3. Bencana sosial adalah bencana yang diakibatkan oleh peristiwa atau rangkaian
peristiwa yang disebabkan oleh manusia yang meliputi konflik sosial antar kelompok
atau antar komunitas masyarakat.
4. Kegagalan Teknologi adalah semua kejadian bencana yang diakibatkan oleh
kesalahan desain, pengoprasian, kelalaian dan kesengajaan, manusia dalam
penggunaan teknologi dan atau insdustriyang menyebabkan pencemaran, kerusakan
bangunan, korban jiwa, dan kerusakan lainnya.
Terdapat 3 (tiga) faktor penyebab terjadinya bencana, yaitu :
1. Faktor alam
(natural disaster) karena fenomena alam dan tanpa ada campur tangan manusia.
2. Faktor non-alam (nonnatural disaster) yaitu bukan karena fenomena alam dan juga
bukan akibat perbuatan manusia.
3. Faktor sosial/manusia (man-made disaster) yang murni akibat perbuatan manusia,
misalnya konflik horizontal, konflik vertikal, dan terorisme.
Secara umum faktor penyebab terjadinya bencana adalah karena adanya interaksi antara
ancaman (hazard) dan kerentanan (vulnerability). Ancaman bencana menurut Undang-
undang Nomor 24 tahun 2007 adalah “Suatu kejadian atau peristiwa yang bisa menimbulkan
bencana”.Kerentanan terhadap dampak atau risiko bencana adalah “Kondisi atau karateristik
biologis, geografis, sosial, ekonomi, politik, budaya dan teknologi suatu masyarakat di suatu
wilayah untuk jangka waktu tertentu yang mengurangi kemampuan masyarakat untuk
mencegah, meredam, mencapai kesiapan, dan menanggapi dampak bahaya tertentu
C. Manajemen Bencana
Manajemen bencana adalah suatu proses dinamis, berlanjut dan terpadu untuk
meningkatkan kualitas langkah – langkah yang berhubungan dengan observasi dan analisis
bencana serta pencegahan, mitigasi, kesiapsiagaan, peringatan dini, penangan darurat,
rehabilitasi dan rekonstruksi bencana. (UU 24 2007). Adapun tujuan manajemen bencana
secara umum adalah sebagai berikut :
1. Mencegah dan membatasi jumlah korban manusia serta kerusakan harta benda dan
lingkungan hidup.
2. Menghilangkan kesengsaraan dan kesulitan dalam kehidupan dan penghidupan korban.

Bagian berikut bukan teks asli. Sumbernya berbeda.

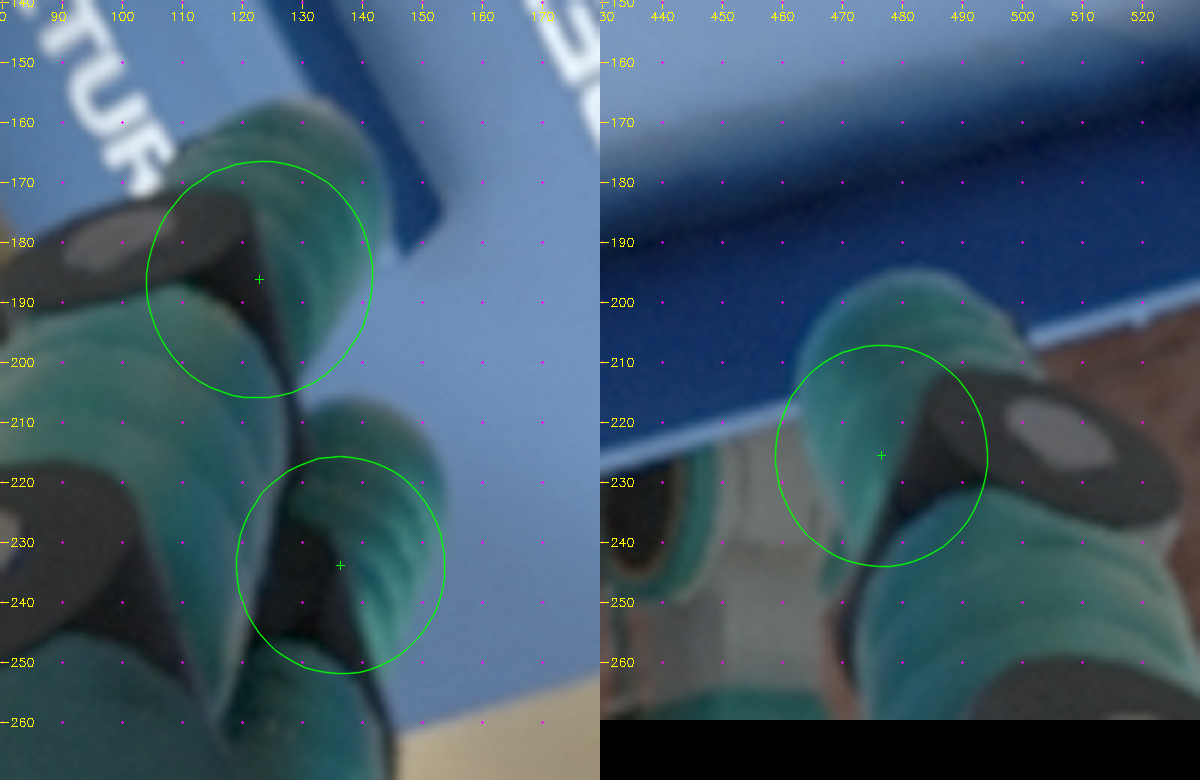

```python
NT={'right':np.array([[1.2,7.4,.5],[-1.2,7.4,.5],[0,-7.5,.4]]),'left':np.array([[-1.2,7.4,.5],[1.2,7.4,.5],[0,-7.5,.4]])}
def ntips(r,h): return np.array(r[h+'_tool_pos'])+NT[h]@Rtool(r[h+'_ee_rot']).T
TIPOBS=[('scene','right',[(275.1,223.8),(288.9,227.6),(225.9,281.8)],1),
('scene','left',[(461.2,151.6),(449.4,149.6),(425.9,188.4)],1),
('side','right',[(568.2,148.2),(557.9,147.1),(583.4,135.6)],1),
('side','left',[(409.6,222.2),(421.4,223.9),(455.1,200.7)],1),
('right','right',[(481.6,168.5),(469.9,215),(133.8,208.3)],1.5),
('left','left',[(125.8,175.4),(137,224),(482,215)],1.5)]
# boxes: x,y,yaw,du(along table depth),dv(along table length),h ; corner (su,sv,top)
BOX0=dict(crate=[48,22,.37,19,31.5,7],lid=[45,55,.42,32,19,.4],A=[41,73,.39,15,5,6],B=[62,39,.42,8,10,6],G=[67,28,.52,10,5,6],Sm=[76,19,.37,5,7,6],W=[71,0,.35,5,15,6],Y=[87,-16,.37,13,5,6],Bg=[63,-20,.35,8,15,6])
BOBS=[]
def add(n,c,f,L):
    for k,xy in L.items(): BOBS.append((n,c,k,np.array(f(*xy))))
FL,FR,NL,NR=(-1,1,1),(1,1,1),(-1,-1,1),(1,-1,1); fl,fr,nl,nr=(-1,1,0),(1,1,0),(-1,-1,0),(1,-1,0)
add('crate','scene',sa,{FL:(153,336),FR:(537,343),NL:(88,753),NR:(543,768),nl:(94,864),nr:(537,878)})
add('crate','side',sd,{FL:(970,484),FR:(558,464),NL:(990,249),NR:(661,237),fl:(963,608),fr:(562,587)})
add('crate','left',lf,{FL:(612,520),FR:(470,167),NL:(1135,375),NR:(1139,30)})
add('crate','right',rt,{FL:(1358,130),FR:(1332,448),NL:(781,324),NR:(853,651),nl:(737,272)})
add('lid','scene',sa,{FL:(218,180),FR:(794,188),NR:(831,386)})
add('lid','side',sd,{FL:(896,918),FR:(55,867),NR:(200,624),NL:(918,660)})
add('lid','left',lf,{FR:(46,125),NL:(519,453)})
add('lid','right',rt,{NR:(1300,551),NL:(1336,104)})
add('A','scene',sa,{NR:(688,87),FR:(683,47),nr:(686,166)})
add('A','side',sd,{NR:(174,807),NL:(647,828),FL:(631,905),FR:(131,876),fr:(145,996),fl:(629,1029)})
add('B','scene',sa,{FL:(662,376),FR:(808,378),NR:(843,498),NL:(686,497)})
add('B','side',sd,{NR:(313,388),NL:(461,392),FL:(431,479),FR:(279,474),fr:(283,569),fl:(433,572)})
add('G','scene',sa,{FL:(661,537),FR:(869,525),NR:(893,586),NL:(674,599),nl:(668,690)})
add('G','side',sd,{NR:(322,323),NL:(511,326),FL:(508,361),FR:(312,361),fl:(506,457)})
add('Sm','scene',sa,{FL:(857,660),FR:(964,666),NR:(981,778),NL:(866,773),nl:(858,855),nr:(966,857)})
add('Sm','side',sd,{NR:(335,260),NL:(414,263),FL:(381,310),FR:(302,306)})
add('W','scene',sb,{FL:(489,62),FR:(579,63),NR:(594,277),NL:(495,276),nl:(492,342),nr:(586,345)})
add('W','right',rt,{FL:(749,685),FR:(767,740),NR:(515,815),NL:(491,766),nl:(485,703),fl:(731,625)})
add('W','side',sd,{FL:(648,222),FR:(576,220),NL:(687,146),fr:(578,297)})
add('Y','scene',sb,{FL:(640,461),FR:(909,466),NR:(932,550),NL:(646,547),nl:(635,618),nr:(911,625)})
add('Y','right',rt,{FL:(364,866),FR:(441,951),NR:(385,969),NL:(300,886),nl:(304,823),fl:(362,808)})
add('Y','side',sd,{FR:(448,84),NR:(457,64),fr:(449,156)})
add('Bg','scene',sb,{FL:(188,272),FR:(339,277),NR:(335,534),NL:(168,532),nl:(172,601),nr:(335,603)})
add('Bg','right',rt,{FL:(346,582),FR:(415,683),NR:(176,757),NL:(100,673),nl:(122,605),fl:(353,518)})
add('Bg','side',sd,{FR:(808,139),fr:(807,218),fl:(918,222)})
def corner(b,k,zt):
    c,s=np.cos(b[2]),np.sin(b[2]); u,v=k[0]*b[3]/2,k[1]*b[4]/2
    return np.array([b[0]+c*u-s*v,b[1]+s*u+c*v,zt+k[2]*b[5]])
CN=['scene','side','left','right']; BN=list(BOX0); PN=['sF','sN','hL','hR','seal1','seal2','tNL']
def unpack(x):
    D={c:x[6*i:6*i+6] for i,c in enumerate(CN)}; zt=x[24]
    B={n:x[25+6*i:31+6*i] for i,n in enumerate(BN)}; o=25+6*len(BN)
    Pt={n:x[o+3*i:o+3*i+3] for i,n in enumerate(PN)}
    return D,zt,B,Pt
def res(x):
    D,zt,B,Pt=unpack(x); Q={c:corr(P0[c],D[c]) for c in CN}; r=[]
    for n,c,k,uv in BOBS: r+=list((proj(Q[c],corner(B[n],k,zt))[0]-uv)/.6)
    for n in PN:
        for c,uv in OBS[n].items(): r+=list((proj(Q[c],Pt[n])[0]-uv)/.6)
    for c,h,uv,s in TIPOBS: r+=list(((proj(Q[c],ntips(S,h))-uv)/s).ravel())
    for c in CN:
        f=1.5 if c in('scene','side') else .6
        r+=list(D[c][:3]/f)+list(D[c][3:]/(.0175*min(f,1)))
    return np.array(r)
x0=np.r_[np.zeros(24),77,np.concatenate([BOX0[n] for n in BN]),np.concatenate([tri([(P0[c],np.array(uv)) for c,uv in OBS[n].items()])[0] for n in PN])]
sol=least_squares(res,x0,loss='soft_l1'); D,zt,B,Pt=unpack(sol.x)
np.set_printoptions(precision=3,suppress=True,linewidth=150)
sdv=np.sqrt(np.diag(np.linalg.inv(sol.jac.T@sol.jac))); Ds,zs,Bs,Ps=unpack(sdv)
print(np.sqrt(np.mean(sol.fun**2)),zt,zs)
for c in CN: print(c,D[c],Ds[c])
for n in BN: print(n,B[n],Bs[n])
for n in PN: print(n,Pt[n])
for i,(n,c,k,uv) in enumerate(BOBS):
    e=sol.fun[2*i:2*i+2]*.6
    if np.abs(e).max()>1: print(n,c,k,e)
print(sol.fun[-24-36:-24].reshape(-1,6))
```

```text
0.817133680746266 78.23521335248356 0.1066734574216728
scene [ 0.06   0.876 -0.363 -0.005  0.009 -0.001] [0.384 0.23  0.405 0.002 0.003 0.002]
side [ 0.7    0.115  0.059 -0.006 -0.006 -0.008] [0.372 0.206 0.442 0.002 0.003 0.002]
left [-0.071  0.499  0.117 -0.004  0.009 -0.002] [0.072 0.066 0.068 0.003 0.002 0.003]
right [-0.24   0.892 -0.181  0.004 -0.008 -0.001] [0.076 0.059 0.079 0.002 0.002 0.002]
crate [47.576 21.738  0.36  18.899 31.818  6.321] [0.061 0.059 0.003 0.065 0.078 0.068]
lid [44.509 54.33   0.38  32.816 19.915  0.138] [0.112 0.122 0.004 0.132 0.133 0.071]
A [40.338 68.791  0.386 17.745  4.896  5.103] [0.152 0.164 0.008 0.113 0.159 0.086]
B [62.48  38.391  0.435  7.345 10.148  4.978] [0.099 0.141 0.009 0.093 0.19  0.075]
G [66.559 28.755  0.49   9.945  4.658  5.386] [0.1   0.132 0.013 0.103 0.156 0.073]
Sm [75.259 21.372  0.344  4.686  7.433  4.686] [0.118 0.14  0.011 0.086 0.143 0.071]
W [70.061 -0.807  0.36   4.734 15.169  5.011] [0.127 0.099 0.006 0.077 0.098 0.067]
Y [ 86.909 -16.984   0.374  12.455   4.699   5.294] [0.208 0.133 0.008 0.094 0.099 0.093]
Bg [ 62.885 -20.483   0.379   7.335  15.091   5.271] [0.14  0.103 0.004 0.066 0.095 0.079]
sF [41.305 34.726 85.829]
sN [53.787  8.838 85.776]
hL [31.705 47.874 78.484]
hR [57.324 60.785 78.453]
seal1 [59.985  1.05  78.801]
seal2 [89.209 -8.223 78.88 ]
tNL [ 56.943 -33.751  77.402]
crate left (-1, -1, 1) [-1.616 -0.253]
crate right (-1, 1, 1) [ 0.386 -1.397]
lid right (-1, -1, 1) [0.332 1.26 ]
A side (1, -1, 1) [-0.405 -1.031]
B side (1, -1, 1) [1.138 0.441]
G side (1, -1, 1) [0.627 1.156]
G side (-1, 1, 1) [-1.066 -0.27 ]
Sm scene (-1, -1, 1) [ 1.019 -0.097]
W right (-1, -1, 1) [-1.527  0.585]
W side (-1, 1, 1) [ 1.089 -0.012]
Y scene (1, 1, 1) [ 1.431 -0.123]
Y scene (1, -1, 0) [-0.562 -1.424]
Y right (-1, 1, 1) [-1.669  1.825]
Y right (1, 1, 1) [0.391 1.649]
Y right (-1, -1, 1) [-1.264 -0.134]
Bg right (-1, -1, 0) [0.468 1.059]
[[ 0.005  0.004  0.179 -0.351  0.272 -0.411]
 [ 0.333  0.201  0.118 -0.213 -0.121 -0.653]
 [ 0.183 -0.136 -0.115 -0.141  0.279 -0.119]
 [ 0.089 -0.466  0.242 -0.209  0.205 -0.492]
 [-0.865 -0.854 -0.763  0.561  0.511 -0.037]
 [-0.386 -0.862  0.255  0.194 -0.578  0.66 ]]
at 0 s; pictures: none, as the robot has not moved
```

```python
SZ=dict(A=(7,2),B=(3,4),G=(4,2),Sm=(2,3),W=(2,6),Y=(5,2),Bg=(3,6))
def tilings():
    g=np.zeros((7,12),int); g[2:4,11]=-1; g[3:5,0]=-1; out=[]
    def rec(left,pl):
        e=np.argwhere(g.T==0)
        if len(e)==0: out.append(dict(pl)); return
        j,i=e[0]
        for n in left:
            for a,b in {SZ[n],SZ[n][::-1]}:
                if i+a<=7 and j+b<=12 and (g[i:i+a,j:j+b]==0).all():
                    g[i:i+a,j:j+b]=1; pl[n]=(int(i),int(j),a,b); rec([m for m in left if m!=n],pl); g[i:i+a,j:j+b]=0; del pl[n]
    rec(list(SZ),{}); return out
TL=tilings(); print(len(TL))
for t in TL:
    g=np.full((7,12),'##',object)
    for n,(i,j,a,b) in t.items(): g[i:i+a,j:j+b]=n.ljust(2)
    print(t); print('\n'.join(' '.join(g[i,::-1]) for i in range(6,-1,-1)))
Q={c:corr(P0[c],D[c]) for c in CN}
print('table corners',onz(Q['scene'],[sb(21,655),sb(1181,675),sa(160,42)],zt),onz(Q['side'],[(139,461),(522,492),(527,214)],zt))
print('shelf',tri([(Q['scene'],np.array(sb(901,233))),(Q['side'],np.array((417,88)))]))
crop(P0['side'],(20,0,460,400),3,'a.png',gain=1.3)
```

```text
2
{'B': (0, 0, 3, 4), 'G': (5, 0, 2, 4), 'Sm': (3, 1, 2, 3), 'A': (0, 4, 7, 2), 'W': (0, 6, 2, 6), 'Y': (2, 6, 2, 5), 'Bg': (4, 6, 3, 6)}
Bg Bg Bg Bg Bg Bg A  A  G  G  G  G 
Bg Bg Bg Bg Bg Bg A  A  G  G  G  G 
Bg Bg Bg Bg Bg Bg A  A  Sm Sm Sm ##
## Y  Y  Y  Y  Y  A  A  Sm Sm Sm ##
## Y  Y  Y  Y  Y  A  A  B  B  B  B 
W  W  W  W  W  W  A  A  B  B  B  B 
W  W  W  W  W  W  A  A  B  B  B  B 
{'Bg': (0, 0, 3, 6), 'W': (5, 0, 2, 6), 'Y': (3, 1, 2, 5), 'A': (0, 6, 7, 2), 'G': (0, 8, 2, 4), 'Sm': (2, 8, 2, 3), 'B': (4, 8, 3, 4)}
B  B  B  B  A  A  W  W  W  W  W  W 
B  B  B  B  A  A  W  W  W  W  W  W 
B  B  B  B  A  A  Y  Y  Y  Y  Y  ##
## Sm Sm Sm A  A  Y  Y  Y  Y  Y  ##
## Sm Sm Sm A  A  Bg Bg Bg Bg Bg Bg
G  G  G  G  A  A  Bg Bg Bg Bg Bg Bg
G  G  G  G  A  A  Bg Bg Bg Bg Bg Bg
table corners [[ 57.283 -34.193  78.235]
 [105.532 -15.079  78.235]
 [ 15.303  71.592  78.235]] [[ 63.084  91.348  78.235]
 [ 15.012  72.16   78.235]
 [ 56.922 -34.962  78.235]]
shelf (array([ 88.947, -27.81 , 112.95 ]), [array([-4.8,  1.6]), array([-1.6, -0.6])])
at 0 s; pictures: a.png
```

3. Mengembalikan korban bencana dari daerah penampungan/ pengungsian ke daerah asal
bila memungkinkan atau merelokasi ke daerah baru yang layak huni dan aman.

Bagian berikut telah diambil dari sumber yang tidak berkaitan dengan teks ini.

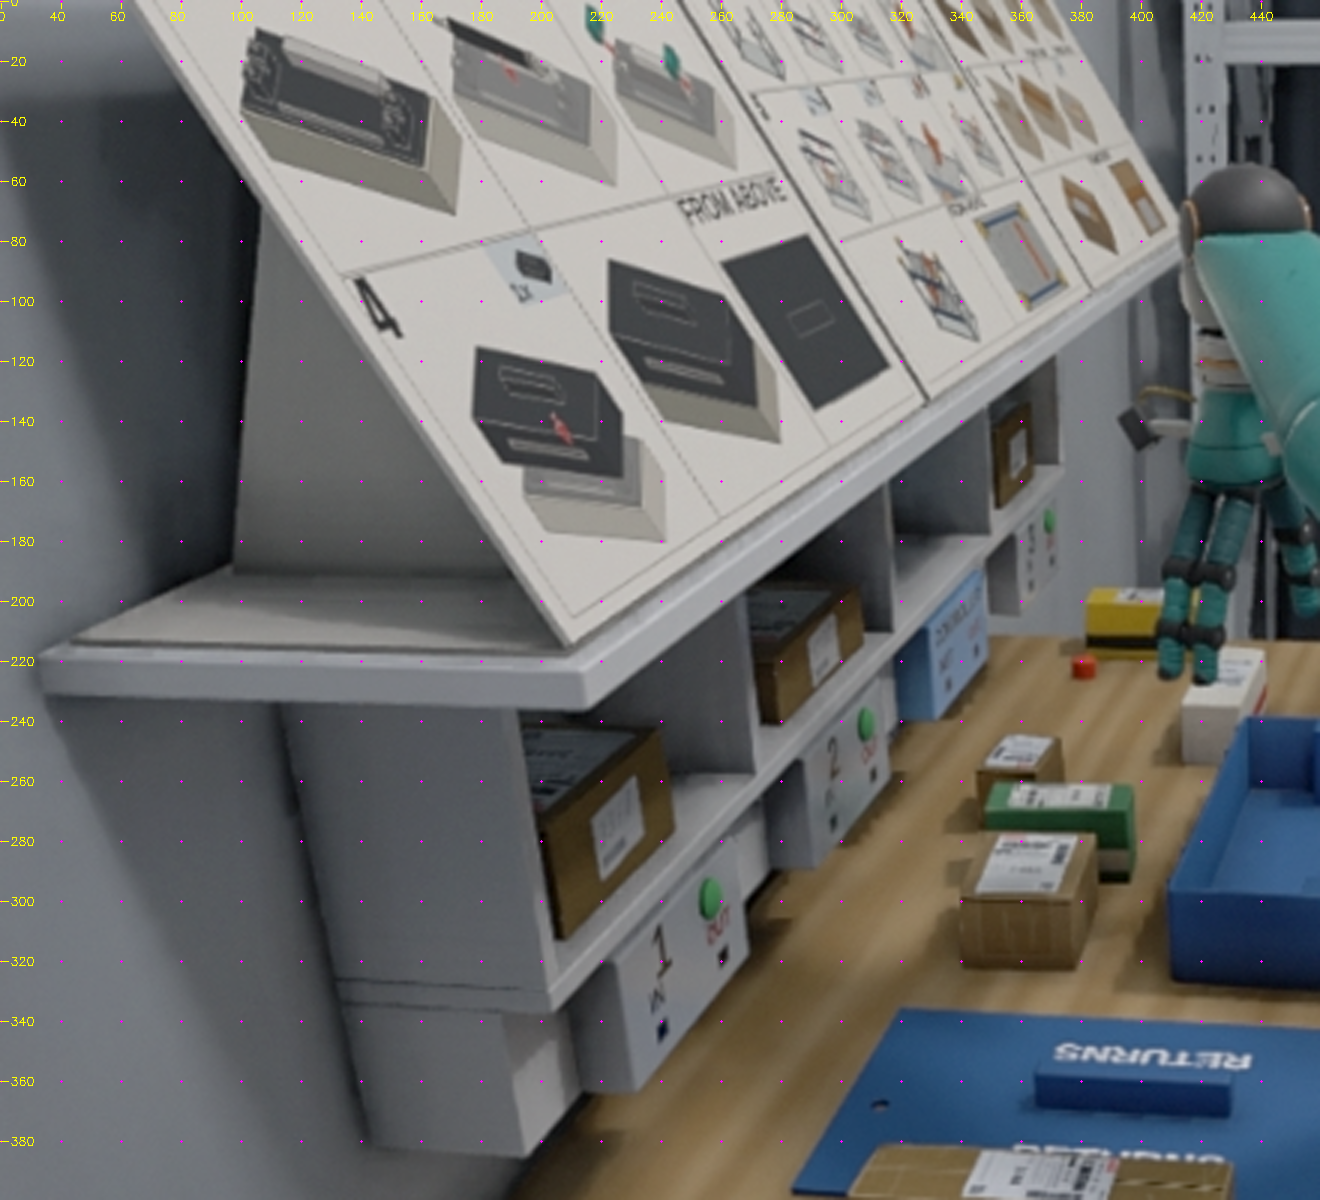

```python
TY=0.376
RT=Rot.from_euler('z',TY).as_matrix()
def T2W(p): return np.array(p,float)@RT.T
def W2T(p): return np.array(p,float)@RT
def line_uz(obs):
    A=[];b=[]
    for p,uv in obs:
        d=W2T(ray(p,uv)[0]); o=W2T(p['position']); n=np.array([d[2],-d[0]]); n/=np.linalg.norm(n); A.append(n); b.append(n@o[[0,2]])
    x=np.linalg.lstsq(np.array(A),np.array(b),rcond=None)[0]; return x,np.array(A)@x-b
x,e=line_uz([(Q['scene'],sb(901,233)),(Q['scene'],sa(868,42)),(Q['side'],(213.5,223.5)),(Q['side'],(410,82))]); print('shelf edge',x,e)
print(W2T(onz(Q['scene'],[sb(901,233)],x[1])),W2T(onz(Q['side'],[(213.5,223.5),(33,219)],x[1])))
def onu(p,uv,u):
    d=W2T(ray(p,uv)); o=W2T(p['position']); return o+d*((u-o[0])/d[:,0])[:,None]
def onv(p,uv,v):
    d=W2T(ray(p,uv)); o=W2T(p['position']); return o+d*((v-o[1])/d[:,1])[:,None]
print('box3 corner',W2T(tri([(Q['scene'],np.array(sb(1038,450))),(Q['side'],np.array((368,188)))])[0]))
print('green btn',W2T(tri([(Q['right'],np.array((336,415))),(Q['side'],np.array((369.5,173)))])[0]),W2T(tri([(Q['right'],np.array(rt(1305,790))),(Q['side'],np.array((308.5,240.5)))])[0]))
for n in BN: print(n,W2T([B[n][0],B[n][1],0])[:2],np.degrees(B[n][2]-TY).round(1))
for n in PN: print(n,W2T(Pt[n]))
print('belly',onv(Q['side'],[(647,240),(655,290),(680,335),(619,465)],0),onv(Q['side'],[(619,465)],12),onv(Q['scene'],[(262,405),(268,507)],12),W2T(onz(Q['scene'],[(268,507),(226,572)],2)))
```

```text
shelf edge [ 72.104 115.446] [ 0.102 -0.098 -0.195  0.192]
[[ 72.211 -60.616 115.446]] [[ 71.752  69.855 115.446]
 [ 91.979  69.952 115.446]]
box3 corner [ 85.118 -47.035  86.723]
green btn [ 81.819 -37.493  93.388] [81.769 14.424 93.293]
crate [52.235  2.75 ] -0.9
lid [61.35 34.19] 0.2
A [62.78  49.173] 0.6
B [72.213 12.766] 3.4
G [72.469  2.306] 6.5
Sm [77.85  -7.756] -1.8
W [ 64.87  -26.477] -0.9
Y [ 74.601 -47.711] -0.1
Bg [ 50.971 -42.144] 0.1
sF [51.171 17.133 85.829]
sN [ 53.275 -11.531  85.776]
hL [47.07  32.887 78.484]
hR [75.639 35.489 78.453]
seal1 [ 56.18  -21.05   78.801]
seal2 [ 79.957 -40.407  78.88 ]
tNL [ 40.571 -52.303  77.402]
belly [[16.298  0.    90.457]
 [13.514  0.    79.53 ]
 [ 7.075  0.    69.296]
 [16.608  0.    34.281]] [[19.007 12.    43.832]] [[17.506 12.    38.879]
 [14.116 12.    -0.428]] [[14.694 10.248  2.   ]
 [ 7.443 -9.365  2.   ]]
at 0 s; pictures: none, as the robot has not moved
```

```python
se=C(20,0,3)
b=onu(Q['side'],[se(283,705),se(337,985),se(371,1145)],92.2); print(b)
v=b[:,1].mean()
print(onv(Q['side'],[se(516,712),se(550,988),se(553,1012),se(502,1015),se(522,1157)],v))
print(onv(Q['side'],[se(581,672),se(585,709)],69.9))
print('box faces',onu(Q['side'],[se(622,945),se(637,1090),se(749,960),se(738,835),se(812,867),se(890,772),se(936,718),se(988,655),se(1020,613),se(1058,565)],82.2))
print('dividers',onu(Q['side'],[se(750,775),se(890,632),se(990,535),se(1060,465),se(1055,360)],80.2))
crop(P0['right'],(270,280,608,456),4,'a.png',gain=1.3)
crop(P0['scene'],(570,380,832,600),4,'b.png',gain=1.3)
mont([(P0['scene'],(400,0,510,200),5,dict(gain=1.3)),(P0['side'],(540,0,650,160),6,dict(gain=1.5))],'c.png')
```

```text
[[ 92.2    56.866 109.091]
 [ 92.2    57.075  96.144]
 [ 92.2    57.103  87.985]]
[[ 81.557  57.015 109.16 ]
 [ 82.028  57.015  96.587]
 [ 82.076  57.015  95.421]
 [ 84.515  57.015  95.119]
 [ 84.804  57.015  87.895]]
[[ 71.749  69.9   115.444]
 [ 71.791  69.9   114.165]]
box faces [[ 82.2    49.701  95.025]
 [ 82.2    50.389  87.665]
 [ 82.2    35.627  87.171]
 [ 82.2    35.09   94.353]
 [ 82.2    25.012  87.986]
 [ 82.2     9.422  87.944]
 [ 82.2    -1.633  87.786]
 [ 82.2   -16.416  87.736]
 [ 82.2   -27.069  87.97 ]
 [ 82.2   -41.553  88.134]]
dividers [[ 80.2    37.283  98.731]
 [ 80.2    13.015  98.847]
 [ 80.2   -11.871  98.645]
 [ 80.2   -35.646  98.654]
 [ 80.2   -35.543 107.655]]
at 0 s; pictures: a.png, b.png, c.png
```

4. Mengembalikan fungsi fasilitas umum utama, seperti komunikasi/ transportasi, air
minum, listrik, dan telepon, termasuk mengembalikan kehidupan ekonomi dan sosial
daerah yang terkena bencana.
5. Mengurangi kerusakan dan kerugian lebih lanjut.
6. Meletakkan dasar-dasar yang diperlukan guna pelaksanaan kegiatan rehabilitasi dan
rekonstruksi dalam konteks pembangunan.

Sumber :UU Nomor 24 Tahun 2007 Tentang Penanggulangan Bencana


D. Pertolongan Pertama Pada Korban Bencana
Pengelolaan penderita yang mengalami cidera parah memerlukan penilaian yang
cepat dan pengelolaan yang tepat agar sedapat mungkin bisa menghindari kematian. Pada
penderita trauma, waktu sangatlah penting, karena itu diperlukan adanya suatu cara yang
mudah dilaksanakan. Proses ini dikenal sebagai Initial assessment (penilaian awal) dan
Triase. Prinsip-prinsip ini diterapkan dalam pelaksanaan pemberian bantuan hidup dasar pada
penderita trauma (Basic Trauma Life Support) maupun Advanced Trauma Life Support.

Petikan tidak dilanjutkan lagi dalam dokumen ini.